To any element of a connected, simply connected, semisimple complex algebraic group 𝐺 and a choice of an element of the corresponding Weyl group, there is an associated Lusztig variety. When the element of 𝐺 is regular semisimple, the corresponding variety carries an action of the Weyl group on its (equivariant) intersection cohomology. From this action, we recover the induced characters of an element of the Kazhdan–Lusztig basis of the corresponding Hecke algebra. In type 𝐴, we prove a more precise statement: that the Frobenius character of this action is precisely the symmetric function given by the characters of a Kazhdan–Lusztig basis element. The main idea is to find cellular decompositions of desingularizations of these varieties and apply the Brosnan–Chow palindromicity criterion for determining when the local invariant cycle map is an isomorphism. This recovers some results of Lusztig about character sheaves and gives a generalization of the Brosnan–Chow [P. Brosnan and T. Y. Chow, Unit interval orders and the dot action on the cohomology of regular semisimple Hessenberg varieties, Adv.
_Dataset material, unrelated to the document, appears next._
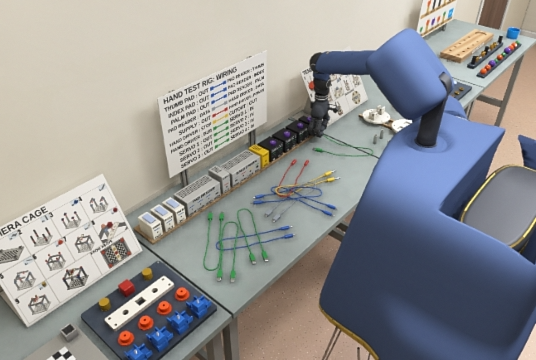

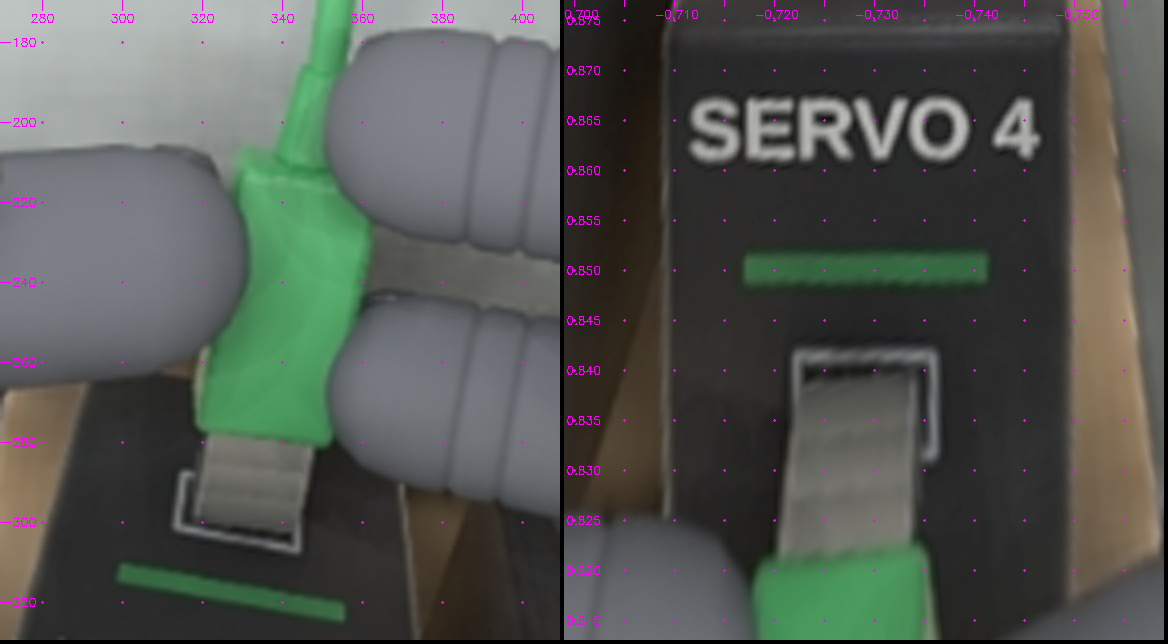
Math. 329 (2018), 955–1001] solution to the Shareshian–Wachs [J. Shareshian and M. L. Wachs, Chromatic quasisymmetric functions, Adv. Math. 295 (2016), 497–551] conjecture to non-codominant permutations, where singularities are involved.

Acknowledgements

We would like to thank Arun Ram for pointing out to us the reference [36]. We also thank the referee for carefully reading the paper.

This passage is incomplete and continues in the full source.